Born in 1892 in Moruca, Stephen Campbell has his place in history as the first Amerindian parliamentarian. Many other Amerindians followed making their mark in the political arena. Some names that immediately come to mind include Dr. George Norton, the only Amerindian Ophthalmologist in Guyana and a Member of Parliament on the Peoples National Congress Reform, Carolyn Rodrigues-Birkett – Minister of Foreign Affairs, Pauline Sukhai – current Minister of Amerindian Affairs and the late Dr. Desrey Fox, a former Minister in the Ministry of Education who will forever be remembered as an outstanding scholar who made many contributions in the field of Linguistics and Amerindian Studies.
In the meantime, others are making strides in the area of public works and the production of books and documentaries such as Annette Arjoon; in the Media (on radio) such as Michela Abraham-Ali and Merano Isaacs; and in many other fields such as law, sports, medicine, law enforcement and education, among others.
After more than three years of consultation with the Government and Amerindian communities, the Amerindian Act of 2006 replaced the Amerindian Act of 1951. Prior to the new Act; procedures dealing with Indigenous lands, territories and natural resources were mainly administrative as the Amerindian Act of 1951 was inadequate.

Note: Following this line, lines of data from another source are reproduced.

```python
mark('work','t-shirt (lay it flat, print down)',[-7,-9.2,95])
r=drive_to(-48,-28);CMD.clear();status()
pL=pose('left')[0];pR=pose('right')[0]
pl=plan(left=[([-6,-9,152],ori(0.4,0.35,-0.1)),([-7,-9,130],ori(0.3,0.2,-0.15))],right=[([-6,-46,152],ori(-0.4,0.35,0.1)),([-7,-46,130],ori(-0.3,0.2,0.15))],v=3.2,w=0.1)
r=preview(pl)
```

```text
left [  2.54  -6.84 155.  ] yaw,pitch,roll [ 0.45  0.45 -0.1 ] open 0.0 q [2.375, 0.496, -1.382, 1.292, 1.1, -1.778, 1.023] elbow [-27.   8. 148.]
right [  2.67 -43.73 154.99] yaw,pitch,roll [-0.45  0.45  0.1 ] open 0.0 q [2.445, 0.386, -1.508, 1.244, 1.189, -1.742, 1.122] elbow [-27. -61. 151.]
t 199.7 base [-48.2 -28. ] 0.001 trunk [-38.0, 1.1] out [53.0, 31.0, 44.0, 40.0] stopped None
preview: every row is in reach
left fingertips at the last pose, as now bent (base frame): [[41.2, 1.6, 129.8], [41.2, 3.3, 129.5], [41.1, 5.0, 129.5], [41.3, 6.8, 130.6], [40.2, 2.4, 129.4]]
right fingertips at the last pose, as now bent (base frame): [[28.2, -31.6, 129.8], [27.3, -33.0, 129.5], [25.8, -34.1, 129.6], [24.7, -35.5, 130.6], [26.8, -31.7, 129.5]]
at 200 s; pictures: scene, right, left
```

The new Act outlines the procedure for the transfer of State lands to Indigenous communities, giving them full ownership of these lands as well as providing for traditional rights within State lands and other matters relating to natural resources.

Over the past two years, efforts have been made to preserve the Amerindian language, an Inter-American Development Bank (IDB) project of 2008, led to the publishing of dictionaries containing the languages of various tribes.
In August 2009, the office of Climate Change collaborated with the Ministry of Amerindian Affairs to translate the concepts and objectives of the revolutionary Low Carbon Development Strategy (LCDS) into five Amerindian languages in order to promote a better understanding of the LCDS among Guyana’s Amerindian people who are cited as part of the strategy’s main stakeholder group. Translations will be done in the Patamona, Wai Wai, Wapishana, Akawaio and Macusi languages.
The LCDS is an initiative of former President Dr. Bharrat Jagdeo, which seeks to transform Guyana into a low carbon economy providing that the proposal for compensation for forests, and the environmental services which they provide to the world, is included in the Copenhagen agreement.